Fig. 3. Portions of the structures of NU-1000 and NU-901, a triplet sensitizer, and their photophysical properties.

a–e, Structure of NU-1000 (a), NU-901 (b), oxo-Zr₆ SBU (c), H₄TBAPy (linker) (d) and PtOEP (triplet sensitizer) (e). Note the unique placements of the ligand molecules in the MOFs that are distinct from molecular solids. PtOEP molecules are incorporated into the large pores of the MOFs. f, Photoluminescence spectra of NU-1000, NU-901 and PtOEP. Blue and red curves represent NU-1000 fluorescence (Fl.) and phosphorescence (Ph.), respectively. Yellow and purple curves show NU-901 fluorescence and phosphorescence spectra, respectively. The PtOEP phosphorescence (green curve) is higher in energy than those of either MOF, ensuring efficient Dexter energy transfer from PtOEP to the MOFs. g, Schematic of the triplet-fusion-based photon upconversion process in the NU-1000:PtOEP system. h, The upconverted emission spectrum of NU-1000:PtOEP excited with a λ = 532 nm laser. i, Pump-power dependence of upconverted emission exhibiting a slope change from 2 to 1. Such a power dependence transition is observed when the dominant decay mechanism for triplet excitons shifts from a first-order process to TT fusion, and coincides with maximizing the upconversion efficiency. The upconversion threshold intensity is 35 mW cm⁻².

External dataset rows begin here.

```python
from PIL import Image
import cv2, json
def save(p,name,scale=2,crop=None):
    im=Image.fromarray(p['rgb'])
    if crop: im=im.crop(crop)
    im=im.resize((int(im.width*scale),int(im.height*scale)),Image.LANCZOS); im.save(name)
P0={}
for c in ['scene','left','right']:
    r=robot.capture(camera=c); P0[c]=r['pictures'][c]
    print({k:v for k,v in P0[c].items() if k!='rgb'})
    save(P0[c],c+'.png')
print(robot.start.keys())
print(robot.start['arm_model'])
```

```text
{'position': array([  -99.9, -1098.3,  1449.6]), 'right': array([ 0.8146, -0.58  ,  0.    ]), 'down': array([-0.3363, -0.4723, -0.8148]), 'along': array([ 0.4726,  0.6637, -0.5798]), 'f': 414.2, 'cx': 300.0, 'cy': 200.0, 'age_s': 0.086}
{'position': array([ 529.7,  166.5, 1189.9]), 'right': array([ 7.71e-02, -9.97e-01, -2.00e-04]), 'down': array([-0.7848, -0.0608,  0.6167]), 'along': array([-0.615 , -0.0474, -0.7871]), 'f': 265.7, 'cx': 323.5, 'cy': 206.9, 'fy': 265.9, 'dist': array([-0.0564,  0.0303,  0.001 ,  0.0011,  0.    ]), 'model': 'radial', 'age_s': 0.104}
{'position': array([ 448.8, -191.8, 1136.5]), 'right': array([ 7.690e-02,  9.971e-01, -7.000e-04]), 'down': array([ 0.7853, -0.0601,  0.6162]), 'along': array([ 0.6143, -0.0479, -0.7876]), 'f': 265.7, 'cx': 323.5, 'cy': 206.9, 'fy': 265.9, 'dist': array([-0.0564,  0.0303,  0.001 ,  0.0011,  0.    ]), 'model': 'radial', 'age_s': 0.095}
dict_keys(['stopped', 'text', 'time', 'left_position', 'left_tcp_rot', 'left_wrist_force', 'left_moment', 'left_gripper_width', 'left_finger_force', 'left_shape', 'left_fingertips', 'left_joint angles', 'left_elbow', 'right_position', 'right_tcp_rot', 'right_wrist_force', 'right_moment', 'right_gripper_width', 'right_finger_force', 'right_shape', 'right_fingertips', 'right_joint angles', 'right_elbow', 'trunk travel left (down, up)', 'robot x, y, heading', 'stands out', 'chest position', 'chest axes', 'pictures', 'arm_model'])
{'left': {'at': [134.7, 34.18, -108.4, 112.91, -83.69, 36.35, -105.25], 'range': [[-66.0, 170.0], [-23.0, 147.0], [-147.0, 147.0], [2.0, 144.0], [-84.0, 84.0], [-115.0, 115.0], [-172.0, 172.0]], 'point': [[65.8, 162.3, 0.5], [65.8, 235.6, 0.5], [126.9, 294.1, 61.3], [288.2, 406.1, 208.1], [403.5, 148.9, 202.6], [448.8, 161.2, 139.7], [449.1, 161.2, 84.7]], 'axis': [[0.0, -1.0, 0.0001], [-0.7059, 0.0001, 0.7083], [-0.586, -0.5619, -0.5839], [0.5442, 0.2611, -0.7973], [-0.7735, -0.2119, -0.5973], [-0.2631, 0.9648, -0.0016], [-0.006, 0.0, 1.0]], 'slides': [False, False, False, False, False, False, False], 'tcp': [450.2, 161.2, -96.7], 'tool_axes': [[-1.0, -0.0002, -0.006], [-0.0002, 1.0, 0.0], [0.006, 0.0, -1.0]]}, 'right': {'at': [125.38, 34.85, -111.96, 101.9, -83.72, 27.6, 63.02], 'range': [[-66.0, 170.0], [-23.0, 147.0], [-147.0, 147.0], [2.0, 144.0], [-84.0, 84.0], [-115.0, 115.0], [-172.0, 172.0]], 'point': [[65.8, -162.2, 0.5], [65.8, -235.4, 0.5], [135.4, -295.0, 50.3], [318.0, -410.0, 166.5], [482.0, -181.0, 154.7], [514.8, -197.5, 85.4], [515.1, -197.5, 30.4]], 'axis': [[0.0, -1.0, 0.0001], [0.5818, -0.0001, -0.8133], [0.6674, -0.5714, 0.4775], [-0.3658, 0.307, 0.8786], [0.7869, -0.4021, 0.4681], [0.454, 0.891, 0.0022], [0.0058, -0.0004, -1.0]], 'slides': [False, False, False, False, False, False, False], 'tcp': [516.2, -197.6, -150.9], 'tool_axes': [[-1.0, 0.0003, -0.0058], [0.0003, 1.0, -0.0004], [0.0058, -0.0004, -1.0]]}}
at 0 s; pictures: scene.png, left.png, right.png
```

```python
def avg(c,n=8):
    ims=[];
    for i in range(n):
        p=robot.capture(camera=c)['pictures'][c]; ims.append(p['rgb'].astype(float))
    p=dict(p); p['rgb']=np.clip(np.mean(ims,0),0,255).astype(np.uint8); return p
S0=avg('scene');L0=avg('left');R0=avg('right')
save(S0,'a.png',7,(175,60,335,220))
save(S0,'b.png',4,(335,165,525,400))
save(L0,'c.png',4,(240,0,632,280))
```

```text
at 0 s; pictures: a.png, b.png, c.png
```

Fig. 4. Magnetic field effects on upconverted emission.

a, NU-1000:PtOEP has an unique MFE with two additional distinct peaks around 0.14 and 0.33 T. b,c, NU-901:PtOEP (b) and a physical mixture of H₄TBAPy:PtOEP (10 wt%) (c) show the conventional MFE for triplet fusion, confirming the critical role of structure in NU-1000 for enabling anomalous MFE behaviour with NU-1000:PtOEP. Error bars are the standard deviation of the mean and are averaged from five, seven and four independent sweeps for a, b and c, respectively.